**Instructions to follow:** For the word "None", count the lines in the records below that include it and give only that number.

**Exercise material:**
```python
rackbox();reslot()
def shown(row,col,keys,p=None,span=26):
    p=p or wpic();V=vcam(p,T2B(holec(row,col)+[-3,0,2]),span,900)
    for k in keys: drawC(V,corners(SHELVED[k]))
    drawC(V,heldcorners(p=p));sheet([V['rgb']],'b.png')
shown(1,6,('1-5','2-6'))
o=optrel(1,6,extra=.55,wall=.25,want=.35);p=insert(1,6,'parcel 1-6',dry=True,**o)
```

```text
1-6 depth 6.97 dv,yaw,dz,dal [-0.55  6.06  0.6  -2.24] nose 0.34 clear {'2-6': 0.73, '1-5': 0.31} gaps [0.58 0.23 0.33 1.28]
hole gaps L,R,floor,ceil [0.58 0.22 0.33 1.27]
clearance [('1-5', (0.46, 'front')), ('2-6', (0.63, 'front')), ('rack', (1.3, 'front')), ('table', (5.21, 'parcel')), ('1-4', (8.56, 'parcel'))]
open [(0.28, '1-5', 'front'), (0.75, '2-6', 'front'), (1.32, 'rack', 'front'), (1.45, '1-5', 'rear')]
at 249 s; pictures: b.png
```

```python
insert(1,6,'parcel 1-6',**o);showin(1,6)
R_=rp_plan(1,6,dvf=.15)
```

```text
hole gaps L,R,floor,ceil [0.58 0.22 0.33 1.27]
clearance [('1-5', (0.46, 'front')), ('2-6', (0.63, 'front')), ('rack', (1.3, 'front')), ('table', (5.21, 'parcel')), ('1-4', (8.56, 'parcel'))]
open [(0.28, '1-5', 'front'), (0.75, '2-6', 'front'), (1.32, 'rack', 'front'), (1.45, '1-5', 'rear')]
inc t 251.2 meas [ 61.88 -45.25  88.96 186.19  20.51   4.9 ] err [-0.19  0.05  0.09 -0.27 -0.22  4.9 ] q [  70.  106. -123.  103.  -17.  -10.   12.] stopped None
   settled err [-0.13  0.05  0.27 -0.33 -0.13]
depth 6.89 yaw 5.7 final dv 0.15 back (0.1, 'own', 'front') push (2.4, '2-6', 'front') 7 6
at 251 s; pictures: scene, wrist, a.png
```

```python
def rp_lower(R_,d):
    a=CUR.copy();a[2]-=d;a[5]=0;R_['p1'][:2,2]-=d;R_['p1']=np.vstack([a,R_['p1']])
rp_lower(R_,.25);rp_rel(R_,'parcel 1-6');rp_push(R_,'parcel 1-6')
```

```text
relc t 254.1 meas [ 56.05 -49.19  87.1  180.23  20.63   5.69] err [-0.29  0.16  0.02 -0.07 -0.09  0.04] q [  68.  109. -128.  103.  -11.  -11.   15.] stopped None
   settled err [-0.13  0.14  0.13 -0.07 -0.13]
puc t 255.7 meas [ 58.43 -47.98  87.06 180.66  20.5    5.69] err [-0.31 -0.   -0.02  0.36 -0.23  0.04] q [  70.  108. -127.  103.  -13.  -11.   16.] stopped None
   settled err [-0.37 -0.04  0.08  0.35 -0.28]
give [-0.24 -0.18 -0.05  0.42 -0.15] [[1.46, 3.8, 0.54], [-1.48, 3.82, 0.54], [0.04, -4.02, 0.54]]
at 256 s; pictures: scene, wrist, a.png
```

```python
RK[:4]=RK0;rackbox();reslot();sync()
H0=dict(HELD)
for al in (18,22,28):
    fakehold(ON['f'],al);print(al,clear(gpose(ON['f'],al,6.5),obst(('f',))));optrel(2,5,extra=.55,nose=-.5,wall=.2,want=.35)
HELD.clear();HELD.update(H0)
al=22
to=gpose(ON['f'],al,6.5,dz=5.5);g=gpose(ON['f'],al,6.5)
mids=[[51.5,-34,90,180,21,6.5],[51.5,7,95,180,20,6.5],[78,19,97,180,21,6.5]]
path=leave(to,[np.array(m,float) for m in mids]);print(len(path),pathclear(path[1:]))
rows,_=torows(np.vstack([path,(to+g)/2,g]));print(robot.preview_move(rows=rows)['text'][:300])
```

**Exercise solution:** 4